Over the course of this presidency, Protect Democracy has broadened its purview, on the theory that threats to American democracy do not begin or end with Trump, and that many of the weaknesses he is exploiting predate him. Presidents of both parties have steadily expanded executive power, while Congress has willingly ceded more and more of its constitutional authorities. Protect Democracy has worked with both parties in Congress to reclaim some power from the Executive Branch, teaming up with GOP Senator Mike Lee on a bill putting new limitations on presidential emergency powers. The legislation advanced out of committee on a bipartisan 11-2 vote. Protect Democracy is also collaborating with advocates who have been working for years to reassert congressional authority over war powers; the group filed lawsuits to force the Administration to release the memos justifying its military strikes on Syrian chemical-weapons sites and the Iranian general Qasem Soleimani.

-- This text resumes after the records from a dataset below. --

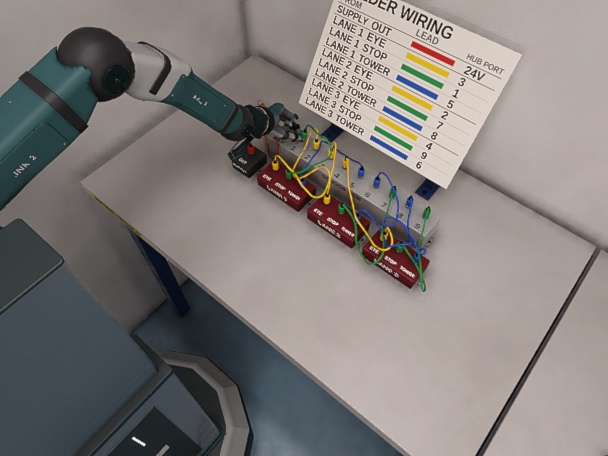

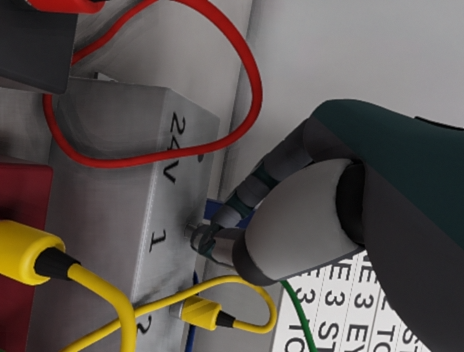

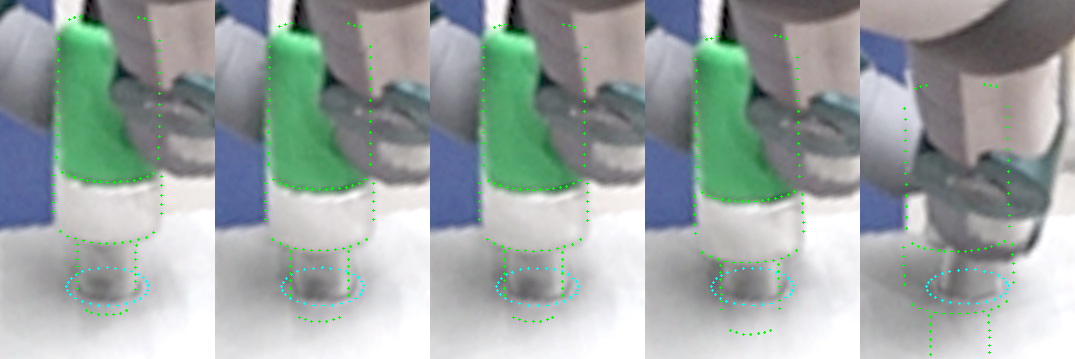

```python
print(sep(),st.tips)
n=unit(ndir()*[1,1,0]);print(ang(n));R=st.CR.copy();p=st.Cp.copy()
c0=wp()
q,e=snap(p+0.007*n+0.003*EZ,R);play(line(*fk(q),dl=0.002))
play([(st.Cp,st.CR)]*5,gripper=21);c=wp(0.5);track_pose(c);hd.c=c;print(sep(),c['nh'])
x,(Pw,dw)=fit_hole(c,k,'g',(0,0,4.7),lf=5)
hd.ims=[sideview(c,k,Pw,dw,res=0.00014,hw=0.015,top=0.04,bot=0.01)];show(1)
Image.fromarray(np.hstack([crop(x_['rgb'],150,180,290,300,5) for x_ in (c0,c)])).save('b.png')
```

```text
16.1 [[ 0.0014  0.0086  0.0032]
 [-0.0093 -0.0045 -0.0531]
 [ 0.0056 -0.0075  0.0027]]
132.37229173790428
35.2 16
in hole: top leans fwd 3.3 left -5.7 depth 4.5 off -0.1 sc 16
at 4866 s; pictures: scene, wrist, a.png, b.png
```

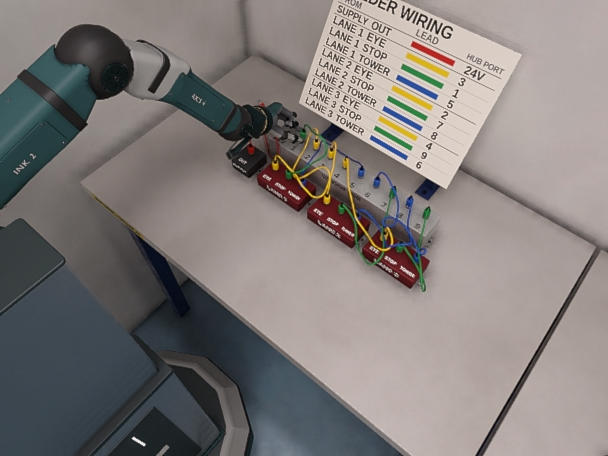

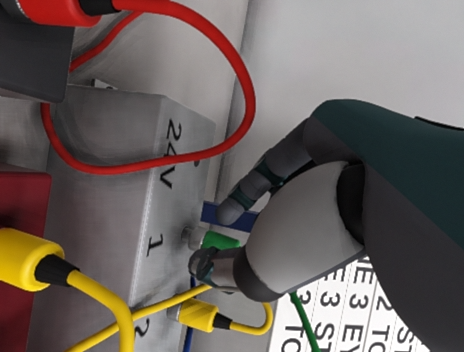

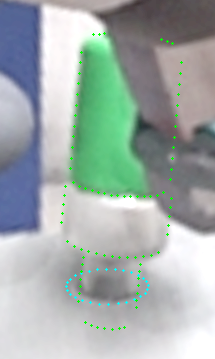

In 2018, Protect Democracy broke away from its federal work and intervened in recounts under way in two states, Georgia and Florida, where candidates were overseeing elections in which they were also competing. In Georgia, their lawsuit helped prompt gubernatorial candidate Brian Kemp to resign as secretary of state. Since then, the group has sought to find and fix weaknesses in voting systems, lobbying and advocating for new voting machines in South Carolina and Pennsylvania. It has also tackled voter suppression, using an old statute aimed at the Ku Klux Klan to stop a Trump ally from harassing Latino voters in Virginia and working with a North Carolina group, Forward Justice, to bring a lawsuit that would force the state to re-enfranchise felons.
More than a year ago, Protect Democracy formed a bipartisan election task force to examine such threats and recommend responses. Ironically, one of the crises they originally decided not to plan for was a potential pandemic. Now, as COVID-19 has thrown states’ election plans into doubt, the group has made a set of recommendations for moving forward with mail balloting and other changes.
For now, Protect Democracy says it wants to ensure that the November election is free and fair, producing a result that can be widely accepted as legitimate regardless of who wins. Whenever Trump leaves office, the group envisions a brief window for Congress to pass reforms, similar to the burst of legislation that followed President Nixon’s resignation. The organization has been gearing up for this with a “100 days agenda” of recommendations for the next President, including changes to election systems, prohibitions on election interference and campaign-finance reform.
In a democracy, the people are the ultimate check on power. Protect Democracy’s central argument is that institutions don’t protect themselves; people have to be activated to use the tools the system provides. In a timely metaphor, the group’s leaders compare authoritarianism to a virus sweeping the globe: first you treat the patient by activating the body’s immune system to fight off the illness; over time, you formulate a vaccine to provide immunity in the future.
“When Ian and I first started talking about this, we thought it would be an organization that lasted however long Trump was in office, then folded up shop,” says Florence, the group’s co-founder and legal director. “What we’ve learned is that we’re seeing a moment that requires a generation-long response. Ultimately, we’ve got to rebuild our institutions to make our system more resistant to a future authoritarian-minded leader.”